Industrial/ logistics showed early signs of recovery, underpinned by strong fundamentals, and following a sharp correction during the H2 2022, both on the continent and in the UK. Pan-European industrial/logistic assets bounced back to -0.93%, from their record-low of -11.26% in Q4 2022. It is worth noting that the UK industrial/logistics asset-level returns moved back into positive territory with 0.47%.
Sentiment moves back into positive territory, but transactional market in a standstill
As confidence and plans to invest usually precede capital deployment, it is no surprise to see European transaction volumes decrease further in Q1 2023, totaling €35.2 billion. This is the lowest level since Q2 2012, when €31.5 billion was reported according to the latest data from MSCI.
However, the latest June sentiment 2023 results reveal confidence as well as investment plans returning into positive territory, likely driven by the correction in pricing and early improvement in the economic outlook for the EU – which may mean transactional market activity will pick up later in the year.
Investment sentiment towards the UK saw an improvement, with 26% of respondents indicating an intention to increase allocations on a net basis – marking a rise of 5%, since the last results were published in March 2023. No respondents are looking to decrease UK allocations. Sentiment towards the Netherlands and Nordics is also strong net positive, with 15% and 9%, respectively, intending to increase allocations to real estate.
Net sentiment turned positive for Spain and Portugal, with 6% for both markets, up from a net negative of -4% in both cases in March 2023. Sentiment towards Germany moved only marginally this quarter, turning positive to 3% (0% in March). Furthermore, net sentiment deteriorated considerably for France, down from 13% to 3%. Core CEE and Fringe CEE remain subject to net negative sentiment, with 19% and 20%, respectively, and investors continuing to plan for a decrease in allocations to their regions.
Iryna Pylypchuk, INREV’s Director of Research and Market said: “The latest results show an ongoing correction, albeit a notable improvement on the Q4 2022 results.

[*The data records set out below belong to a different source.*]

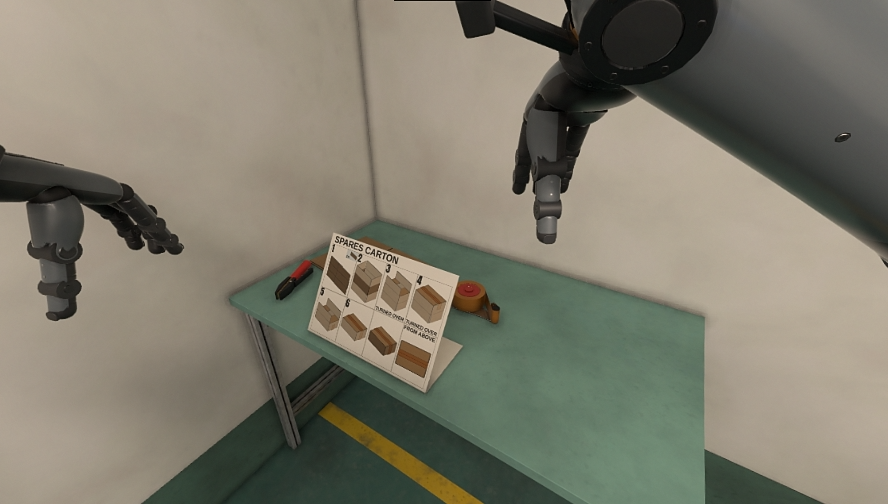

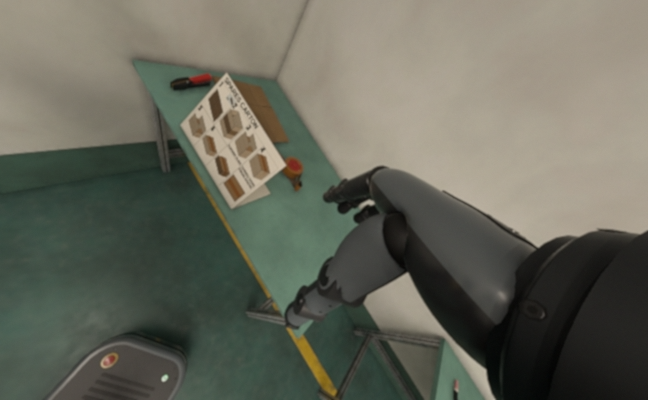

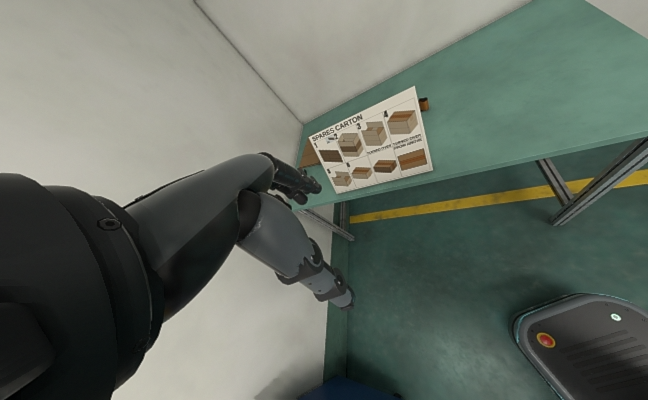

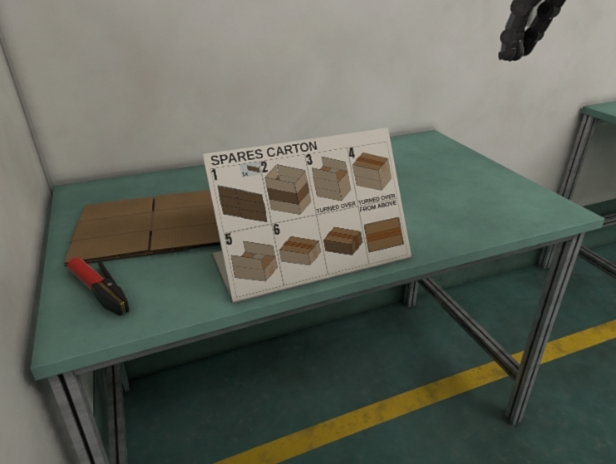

However, this should be taken with a pinch of salt given a very ‘’sleepy’’ transactional market, as well as seasonal and valuation effects.
Only once there is more transactional evidence, can we speak with more certainty on the state of the market. The pricing discovery continues, alongside geopolitical instability, and broader financial and economic risks, which make it even more difficult to foresee the depth and the duration of the current correction. If the Global Financial Crisis is a reference to judge by, we may expect a few quarters of temporarily lull before further corrections take place.”